The combination of clinical knowledge (applicable for a majority of patients, published in the form of review articles), real world evidence (describing more nuanced outcomes for small cohorts) and innovative artificial intelligence algorithms opens potent avenues to re-examine clinical findings and uncover new biomarkers for the prognosis / prediction of therapeutic responses--in a manner that can directly be incorporated in clinical decision support tools.
In this work, neural networks are first developed to reproduce clinical guidelines with >95% accuracy. After mastering the complex knowledge that is generally expected from human doctors, a transfer learning technique was used to sift through de-identified longitudinal data of 9267 patients with multiple myeloma-related conditions at the Vanderbilt University Medical Center using progression free survival (PFS) to quantify therapeutic outcomes. The "precision medicine neural networks" obtained as a result can be compared with conventional and less portable survival model algorithms, using Shapley values to explain prediction differences.
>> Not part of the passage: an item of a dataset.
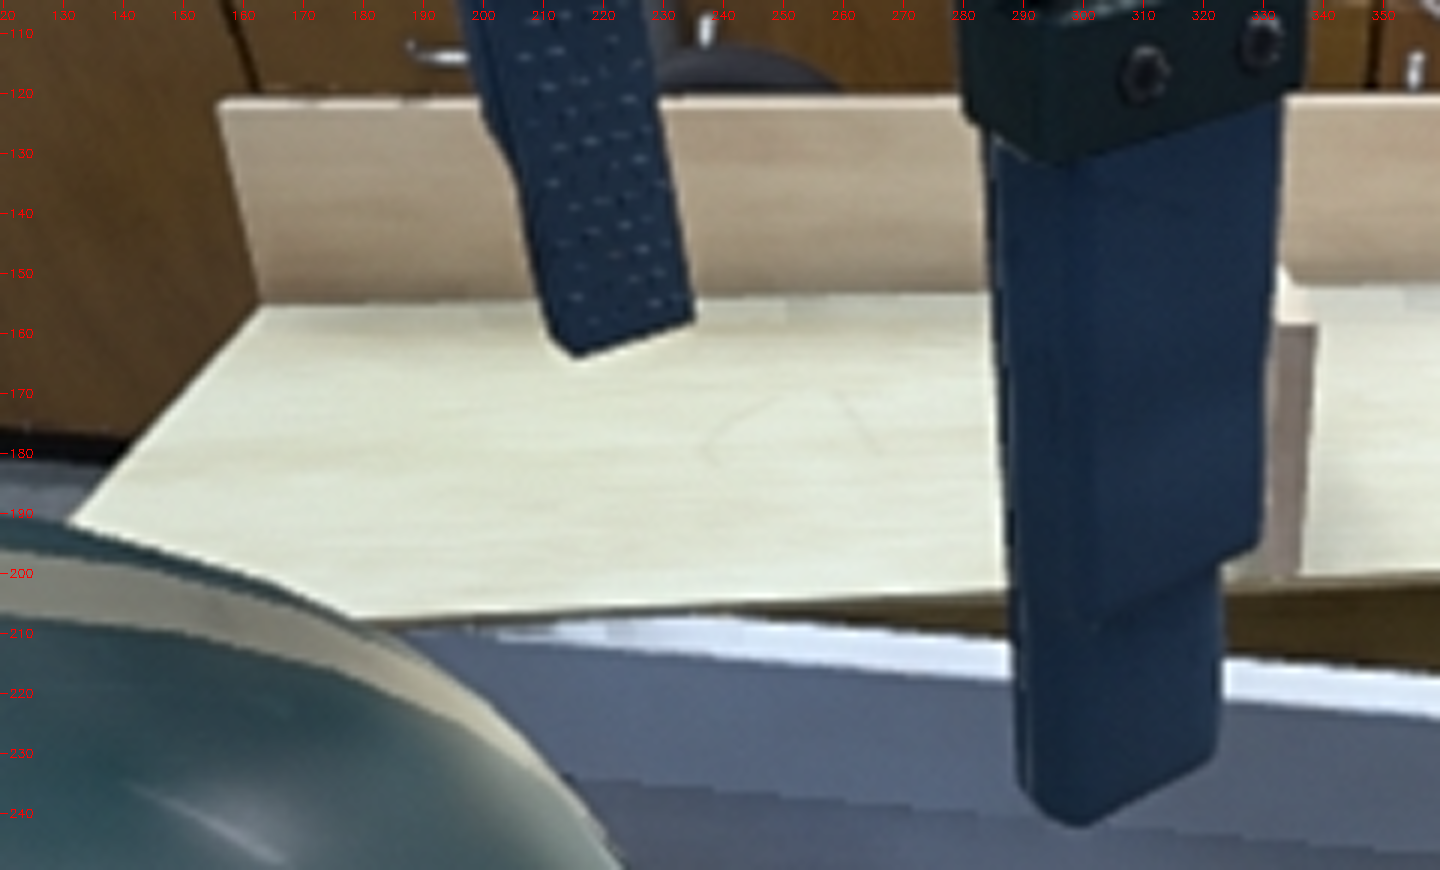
Testing a first hypothesis that "lytic bone lesions are a prognostic factor for poor PFS", a study involving 1530 patients confirmed that the median PFS of 54 ± 6 months (684 censored patients showing progression) in the presence of bone lesions is significantly lower than the 107 ± 40 months (90 censored patients) in the absence of lesions.
Keeping only 179 patients for which a full range of cytogenetic factors are available and using a Cox regression & Random Survival Forests that provide the best fit of the data, we confirmed previous findings for high-risk trisomies 1 and 7, monosomy 13, deletion 12p and translocation t(11;14)(q13;q32). We furthermore uncovered new additional adverse factors del6q, 2+, 21-, 16- to formulate a model that achieves a statistically significant concordance of 0.72 ± 0.07.
Comparing therapeutic effects for patients in a real-world hospital setting with clinical trials, we found that lenalidomide + bortezomib + dexamethasone used in a first-line therapy resulted in lower median PFS of 17-47 months than the 39-52 months published in the SWOG S0777 trial, most likely because comorbidities contributed to shortening the PFS in real-world settings.
We conclude with an analysis of concrete examples where therapeutic recommendations differ from guidelines, explaining the reason with statistically significant cohorts observed in the data.
No relevant conflicts of interest to declare.